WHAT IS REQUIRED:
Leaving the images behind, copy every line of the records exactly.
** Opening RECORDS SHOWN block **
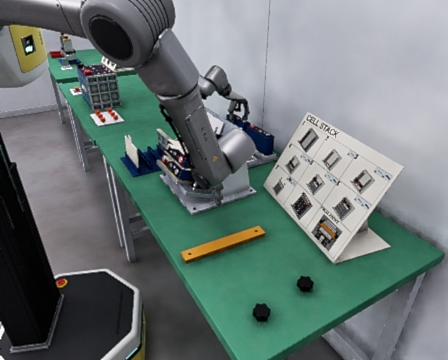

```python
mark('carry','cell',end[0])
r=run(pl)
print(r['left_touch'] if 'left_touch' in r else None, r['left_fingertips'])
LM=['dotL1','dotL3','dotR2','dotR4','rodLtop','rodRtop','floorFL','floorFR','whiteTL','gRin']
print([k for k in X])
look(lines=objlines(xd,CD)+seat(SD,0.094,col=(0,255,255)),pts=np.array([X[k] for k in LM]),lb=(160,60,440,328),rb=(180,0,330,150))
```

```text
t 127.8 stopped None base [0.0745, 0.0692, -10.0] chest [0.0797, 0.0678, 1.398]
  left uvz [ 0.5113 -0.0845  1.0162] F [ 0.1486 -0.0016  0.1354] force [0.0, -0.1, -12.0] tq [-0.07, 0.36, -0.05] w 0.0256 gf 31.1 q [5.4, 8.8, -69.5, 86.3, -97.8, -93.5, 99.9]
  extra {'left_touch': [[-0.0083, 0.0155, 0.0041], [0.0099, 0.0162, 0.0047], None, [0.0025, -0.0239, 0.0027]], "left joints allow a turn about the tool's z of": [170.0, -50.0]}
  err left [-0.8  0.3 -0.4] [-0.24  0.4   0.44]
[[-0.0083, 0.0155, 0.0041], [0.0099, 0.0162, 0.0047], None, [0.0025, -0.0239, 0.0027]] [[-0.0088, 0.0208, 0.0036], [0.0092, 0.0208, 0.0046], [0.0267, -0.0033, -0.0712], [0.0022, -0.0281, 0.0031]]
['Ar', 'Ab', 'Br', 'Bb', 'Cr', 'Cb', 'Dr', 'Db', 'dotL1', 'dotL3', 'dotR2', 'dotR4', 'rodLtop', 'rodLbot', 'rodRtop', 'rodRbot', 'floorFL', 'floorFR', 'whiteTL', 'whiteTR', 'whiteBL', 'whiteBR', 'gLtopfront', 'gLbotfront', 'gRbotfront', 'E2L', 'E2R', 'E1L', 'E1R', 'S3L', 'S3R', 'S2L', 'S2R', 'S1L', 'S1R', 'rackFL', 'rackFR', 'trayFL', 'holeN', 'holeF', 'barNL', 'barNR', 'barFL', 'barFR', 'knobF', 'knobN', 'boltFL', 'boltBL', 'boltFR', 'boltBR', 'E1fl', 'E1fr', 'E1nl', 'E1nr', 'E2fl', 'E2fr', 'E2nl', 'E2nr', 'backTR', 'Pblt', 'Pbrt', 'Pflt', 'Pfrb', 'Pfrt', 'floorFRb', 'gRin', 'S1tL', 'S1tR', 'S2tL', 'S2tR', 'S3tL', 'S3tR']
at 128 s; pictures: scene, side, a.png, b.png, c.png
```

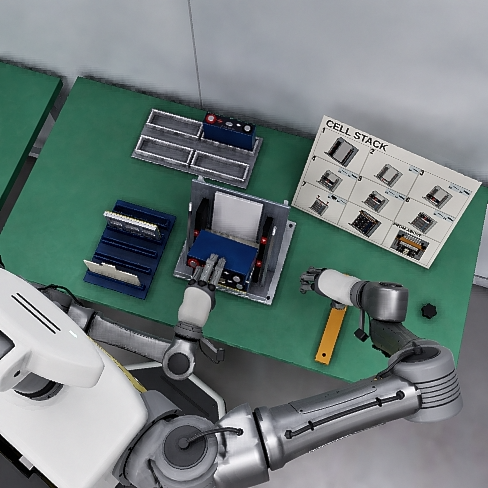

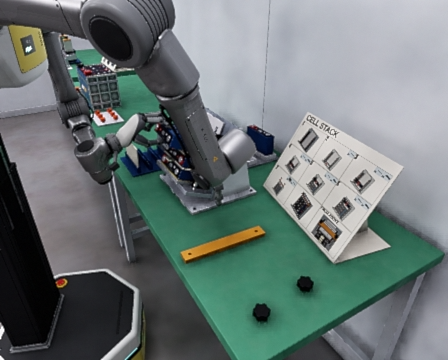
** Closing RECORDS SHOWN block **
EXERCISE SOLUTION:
```python
mark('carry','cell',end[0])
r=run(pl)
print(r['left_touch'] if 'left_touch' in r else None, r['left_fingertips'])
LM=['dotL1','dotL3','dotR2','dotR4','rodLtop','rodRtop','floorFL','floorFR','whiteTL','gRin']
print([k for k in X])
look(lines=objlines(xd,CD)+seat(SD,0.094,col=(0,255,255)),pts=np.array([X[k] for k in LM]),lb=(160,60,440,328),rb=(180,0,330,150))
```

```text
t 127.8 stopped None base [0.0745, 0.0692, -10.0] chest [0.0797, 0.0678, 1.398]
  left uvz [ 0.5113 -0.0845  1.0162] F [ 0.1486 -0.0016  0.1354] force [0.0, -0.1, -12.0] tq [-0.07, 0.36, -0.05] w 0.0256 gf 31.1 q [5.4, 8.8, -69.5, 86.3, -97.8, -93.5, 99.9]
  extra {'left_touch': [[-0.0083, 0.0155, 0.0041], [0.0099, 0.0162, 0.0047], None, [0.0025, -0.0239, 0.0027]], "left joints allow a turn about the tool's z of": [170.0, -50.0]}
  err left [-0.8  0.3 -0.4] [-0.24  0.4   0.44]
[[-0.0083, 0.0155, 0.0041], [0.0099, 0.0162, 0.0047], None, [0.0025, -0.0239, 0.0027]] [[-0.0088, 0.0208, 0.0036], [0.0092, 0.0208, 0.0046], [0.0267, -0.0033, -0.0712], [0.0022, -0.0281, 0.0031]]
['Ar', 'Ab', 'Br', 'Bb', 'Cr', 'Cb', 'Dr', 'Db', 'dotL1', 'dotL3', 'dotR2', 'dotR4', 'rodLtop', 'rodLbot', 'rodRtop', 'rodRbot', 'floorFL', 'floorFR', 'whiteTL', 'whiteTR', 'whiteBL', 'whiteBR', 'gLtopfront', 'gLbotfront', 'gRbotfront', 'E2L', 'E2R', 'E1L', 'E1R', 'S3L', 'S3R', 'S2L', 'S2R', 'S1L', 'S1R', 'rackFL', 'rackFR', 'trayFL', 'holeN', 'holeF', 'barNL', 'barNR', 'barFL', 'barFR', 'knobF', 'knobN', 'boltFL', 'boltBL', 'boltFR', 'boltBR', 'E1fl', 'E1fr', 'E1nl', 'E1nr', 'E2fl', 'E2fr', 'E2nl', 'E2nr', 'backTR', 'Pblt', 'Pbrt', 'Pflt', 'Pfrb', 'Pfrt', 'floorFRb', 'gRin', 'S1tL', 'S1tR', 'S2tL', 'S2tR', 'S3tL', 'S3tR']
at 128 s; pictures: scene, side, a.png, b.png, c.png
```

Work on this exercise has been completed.